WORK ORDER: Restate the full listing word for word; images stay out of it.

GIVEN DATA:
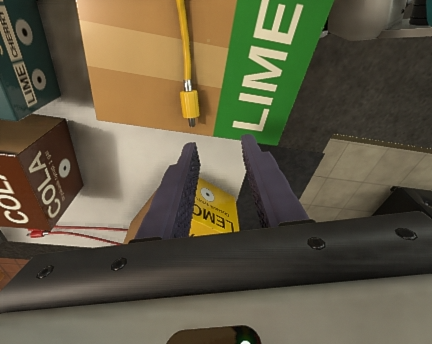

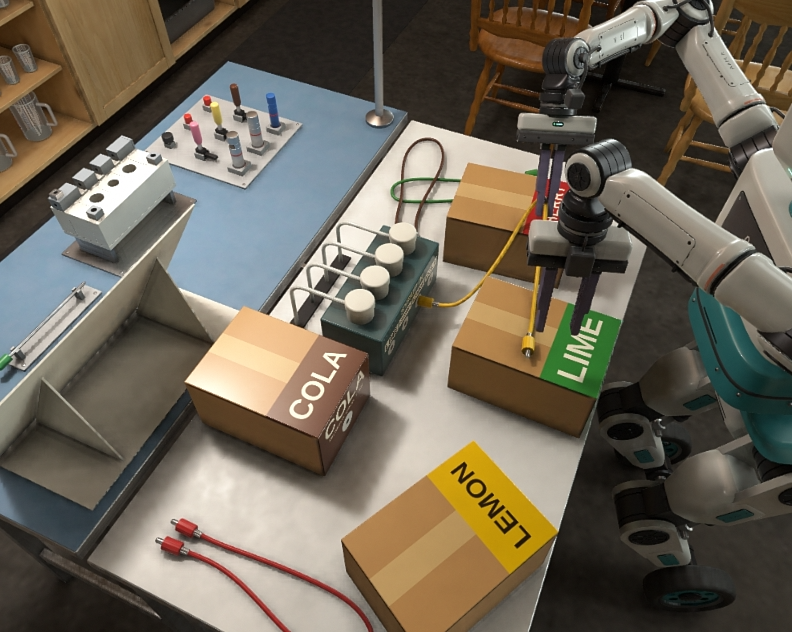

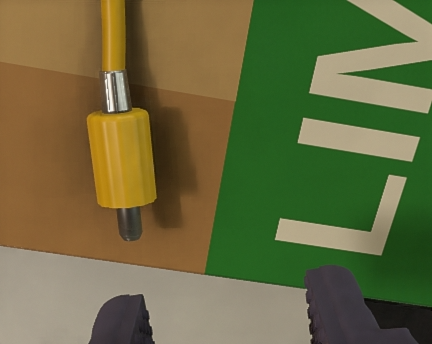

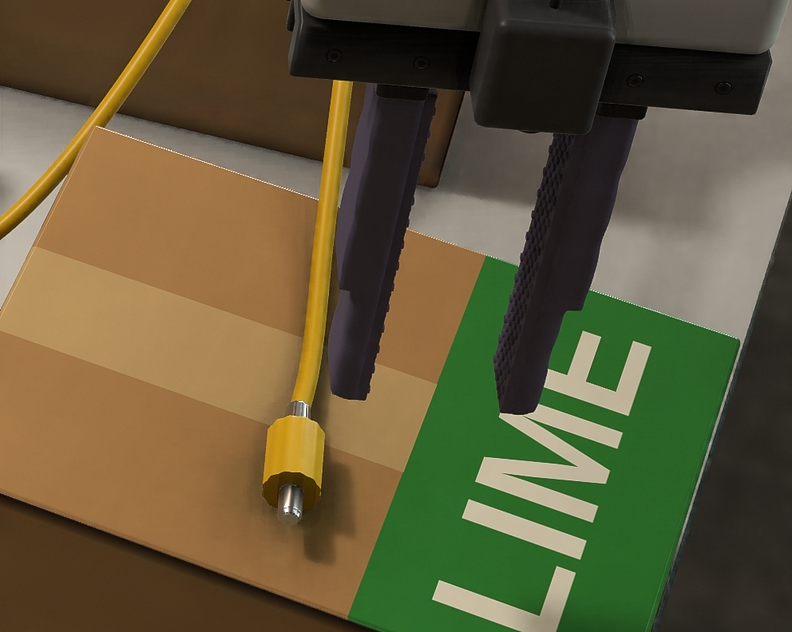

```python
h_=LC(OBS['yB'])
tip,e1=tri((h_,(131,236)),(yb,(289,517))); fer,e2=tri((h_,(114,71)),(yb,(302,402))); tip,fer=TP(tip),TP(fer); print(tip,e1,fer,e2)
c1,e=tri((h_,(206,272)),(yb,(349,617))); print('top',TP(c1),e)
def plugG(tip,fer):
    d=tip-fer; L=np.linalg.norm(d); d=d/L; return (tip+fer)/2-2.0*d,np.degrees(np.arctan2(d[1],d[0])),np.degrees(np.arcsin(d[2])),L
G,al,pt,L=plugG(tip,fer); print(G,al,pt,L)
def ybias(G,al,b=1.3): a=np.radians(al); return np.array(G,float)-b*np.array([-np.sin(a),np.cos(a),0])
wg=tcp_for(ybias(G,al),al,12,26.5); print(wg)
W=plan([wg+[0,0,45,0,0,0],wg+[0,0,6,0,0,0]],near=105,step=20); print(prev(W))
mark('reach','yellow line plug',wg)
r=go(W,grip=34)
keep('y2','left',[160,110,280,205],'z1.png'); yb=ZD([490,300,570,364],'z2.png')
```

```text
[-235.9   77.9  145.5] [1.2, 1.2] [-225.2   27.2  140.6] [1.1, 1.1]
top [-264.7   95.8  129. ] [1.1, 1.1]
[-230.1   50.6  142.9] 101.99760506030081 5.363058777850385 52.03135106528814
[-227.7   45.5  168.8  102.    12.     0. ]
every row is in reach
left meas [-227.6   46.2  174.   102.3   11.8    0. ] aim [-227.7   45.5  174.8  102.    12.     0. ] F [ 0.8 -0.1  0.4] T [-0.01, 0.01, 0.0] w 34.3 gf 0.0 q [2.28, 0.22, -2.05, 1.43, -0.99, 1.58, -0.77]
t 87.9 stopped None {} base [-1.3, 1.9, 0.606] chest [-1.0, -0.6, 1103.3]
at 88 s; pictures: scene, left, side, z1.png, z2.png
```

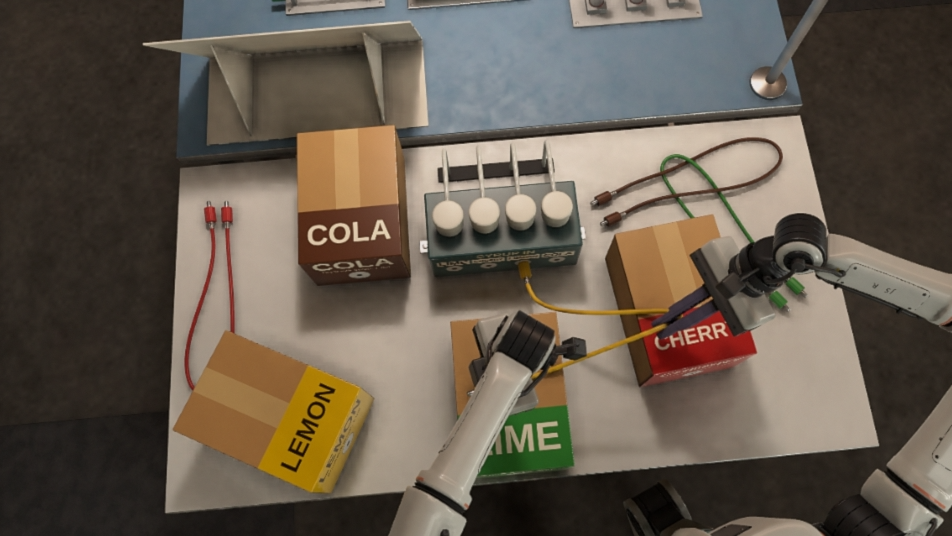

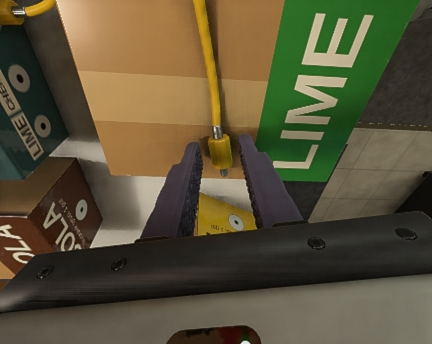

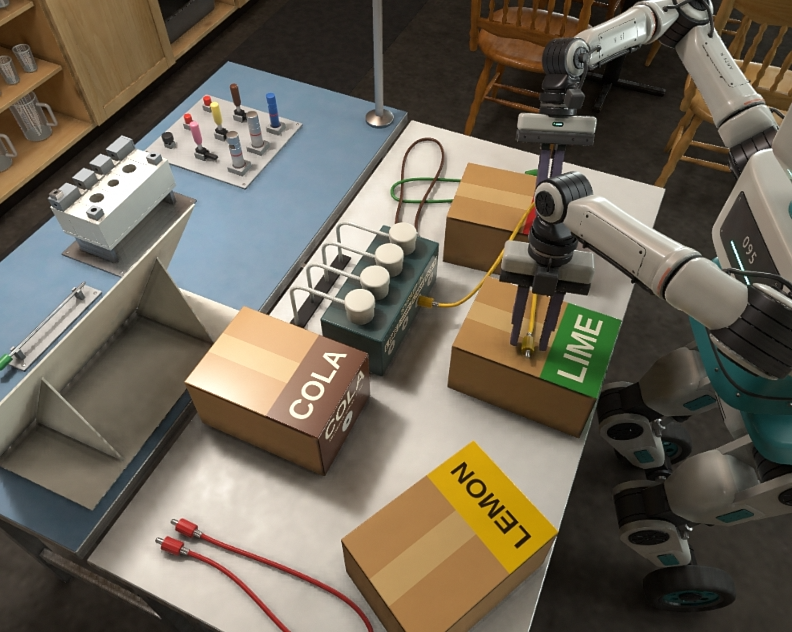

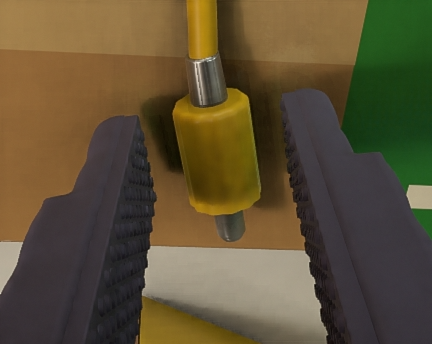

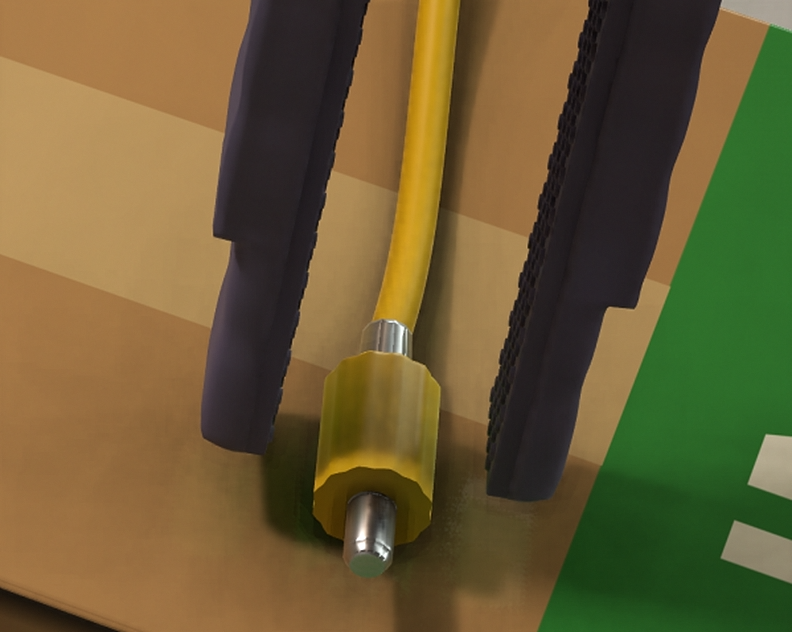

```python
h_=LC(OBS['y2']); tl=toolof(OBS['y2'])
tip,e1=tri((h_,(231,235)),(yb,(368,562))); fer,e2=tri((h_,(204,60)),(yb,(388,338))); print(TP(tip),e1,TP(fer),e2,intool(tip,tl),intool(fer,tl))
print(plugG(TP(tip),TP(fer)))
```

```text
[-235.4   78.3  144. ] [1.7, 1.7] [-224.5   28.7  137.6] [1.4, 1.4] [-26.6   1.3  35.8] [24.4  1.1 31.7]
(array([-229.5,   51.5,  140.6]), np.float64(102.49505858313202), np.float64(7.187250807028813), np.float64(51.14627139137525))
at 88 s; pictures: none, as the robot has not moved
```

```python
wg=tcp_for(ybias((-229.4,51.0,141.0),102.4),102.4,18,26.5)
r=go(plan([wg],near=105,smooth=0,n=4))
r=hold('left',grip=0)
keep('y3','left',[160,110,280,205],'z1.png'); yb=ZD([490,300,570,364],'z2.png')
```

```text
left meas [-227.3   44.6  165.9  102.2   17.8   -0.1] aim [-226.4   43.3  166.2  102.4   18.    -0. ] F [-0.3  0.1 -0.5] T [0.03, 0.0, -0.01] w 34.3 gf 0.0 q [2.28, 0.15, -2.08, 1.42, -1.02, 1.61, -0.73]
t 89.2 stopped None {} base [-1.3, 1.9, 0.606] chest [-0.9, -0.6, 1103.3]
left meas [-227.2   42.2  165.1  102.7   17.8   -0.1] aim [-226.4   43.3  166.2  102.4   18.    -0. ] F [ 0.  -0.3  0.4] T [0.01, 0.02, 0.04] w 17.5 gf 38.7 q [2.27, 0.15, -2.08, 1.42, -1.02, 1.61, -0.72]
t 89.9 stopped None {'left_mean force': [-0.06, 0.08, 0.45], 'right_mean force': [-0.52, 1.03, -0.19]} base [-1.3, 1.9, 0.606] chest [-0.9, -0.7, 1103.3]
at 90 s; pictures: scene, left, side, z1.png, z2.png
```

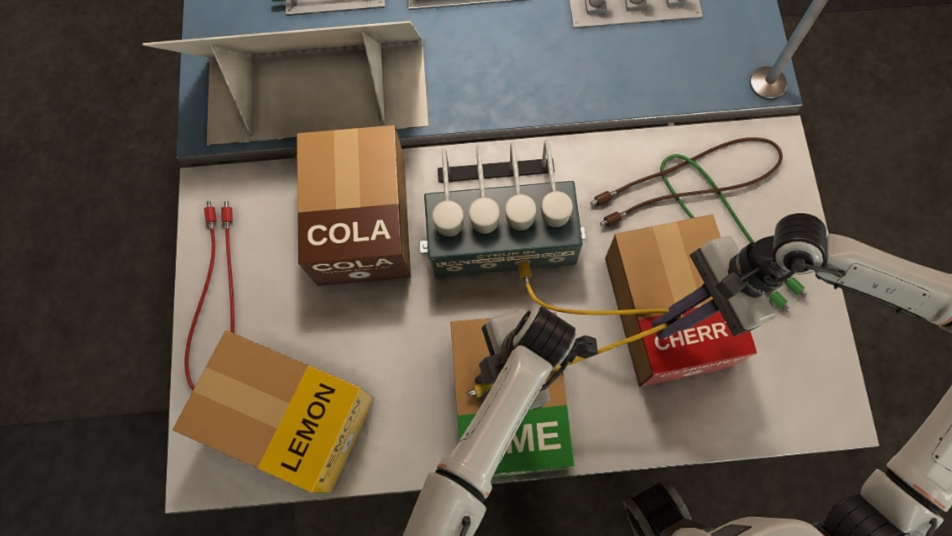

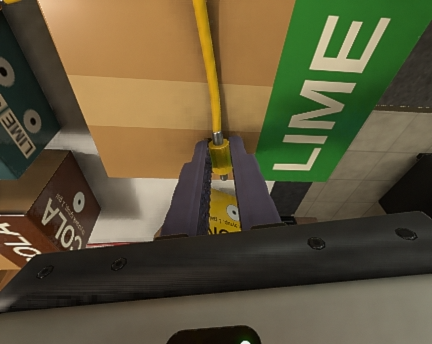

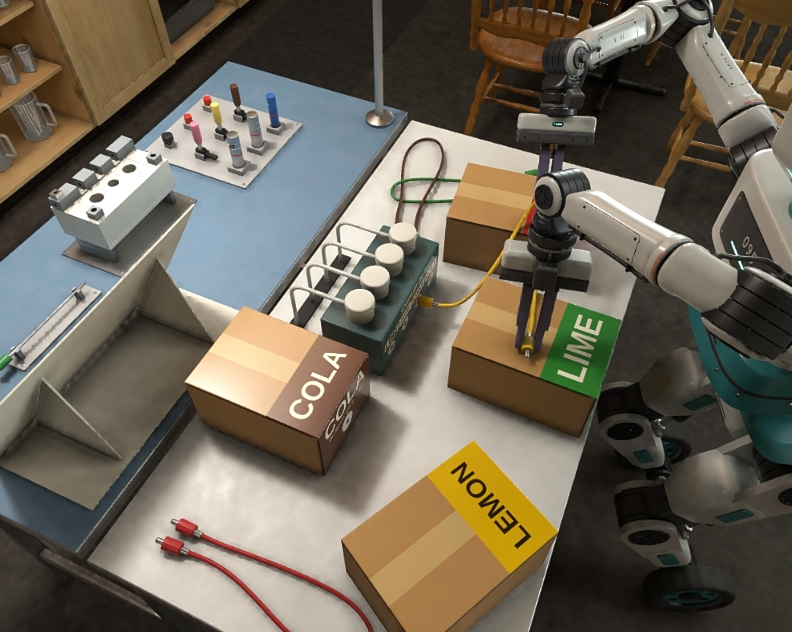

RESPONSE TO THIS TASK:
```python
h_=LC(OBS['yB'])
tip,e1=tri((h_,(131,236)),(yb,(289,517))); fer,e2=tri((h_,(114,71)),(yb,(302,402))); tip,fer=TP(tip),TP(fer); print(tip,e1,fer,e2)
c1,e=tri((h_,(206,272)),(yb,(349,617))); print('top',TP(c1),e)
def plugG(tip,fer):
    d=tip-fer; L=np.linalg.norm(d); d=d/L; return (tip+fer)/2-2.0*d,np.degrees(np.arctan2(d[1],d[0])),np.degrees(np.arcsin(d[2])),L
G,al,pt,L=plugG(tip,fer); print(G,al,pt,L)
def ybias(G,al,b=1.3): a=np.radians(al); return np.array(G,float)-b*np.array([-np.sin(a),np.cos(a),0])
wg=tcp_for(ybias(G,al),al,12,26.5); print(wg)
W=plan([wg+[0,0,45,0,0,0],wg+[0,0,6,0,0,0]],near=105,step=20); print(prev(W))
mark('reach','yellow line plug',wg)
r=go(W,grip=34)
keep('y2','left',[160,110,280,205],'z1.png'); yb=ZD([490,300,570,364],'z2.png')
```

```text
[-235.9   77.9  145.5] [1.2, 1.2] [-225.2   27.2  140.6] [1.1, 1.1]
top [-264.7   95.8  129. ] [1.1, 1.1]
[-230.1   50.6  142.9] 101.99760506030081 5.363058777850385 52.03135106528814
[-227.7   45.5  168.8  102.    12.     0. ]
every row is in reach
left meas [-227.6   46.2  174.   102.3   11.8    0. ] aim [-227.7   45.5  174.8  102.    12.     0. ] F [ 0.8 -0.1  0.4] T [-0.01, 0.01, 0.0] w 34.3 gf 0.0 q [2.28, 0.22, -2.05, 1.43, -0.99, 1.58, -0.77]
t 87.9 stopped None {} base [-1.3, 1.9, 0.606] chest [-1.0, -0.6, 1103.3]
at 88 s; pictures: scene, left, side, z1.png, z2.png
```






```python
h_=LC(OBS['y2']); tl=toolof(OBS['y2'])
tip,e1=tri((h_,(231,235)),(yb,(368,562))); fer,e2=tri((h_,(204,60)),(yb,(388,338))); print(TP(tip),e1,TP(fer),e2,intool(tip,tl),intool(fer,tl))
print(plugG(TP(tip),TP(fer)))
```

```text
[-235.4   78.3  144. ] [1.7, 1.7] [-224.5   28.7  137.6] [1.4, 1.4] [-26.6   1.3  35.8] [24.4  1.1 31.7]
(array([-229.5,   51.5,  140.6]), np.float64(102.49505858313202), np.float64(7.187250807028813), np.float64(51.14627139137525))
at 88 s; pictures: none, as the robot has not moved
```

```python
wg=tcp_for(ybias((-229.4,51.0,141.0),102.4),102.4,18,26.5)
r=go(plan([wg],near=105,smooth=0,n=4))
r=hold('left',grip=0)
keep('y3','left',[160,110,280,205],'z1.png'); yb=ZD([490,300,570,364],'z2.png')
```

```text
left meas [-227.3   44.6  165.9  102.2   17.8   -0.1] aim [-226.4   43.3  166.2  102.4   18.    -0. ] F [-0.3  0.1 -0.5] T [0.03, 0.0, -0.01] w 34.3 gf 0.0 q [2.28, 0.15, -2.08, 1.42, -1.02, 1.61, -0.73]
t 89.2 stopped None {} base [-1.3, 1.9, 0.606] chest [-0.9, -0.6, 1103.3]
left meas [-227.2   42.2  165.1  102.7   17.8   -0.1] aim [-226.4   43.3  166.2  102.4   18.    -0. ] F [ 0.  -0.3  0.4] T [0.01, 0.02, 0.04] w 17.5 gf 38.7 q [2.27, 0.15, -2.08, 1.42, -1.02, 1.61, -0.72]
t 89.9 stopped None {'left_mean force': [-0.06, 0.08, 0.45], 'right_mean force': [-0.52, 1.03, -0.19]} base [-1.3, 1.9, 0.606] chest [-0.9, -0.7, 1103.3]
at 90 s; pictures: scene, left, side, z1.png, z2.png
```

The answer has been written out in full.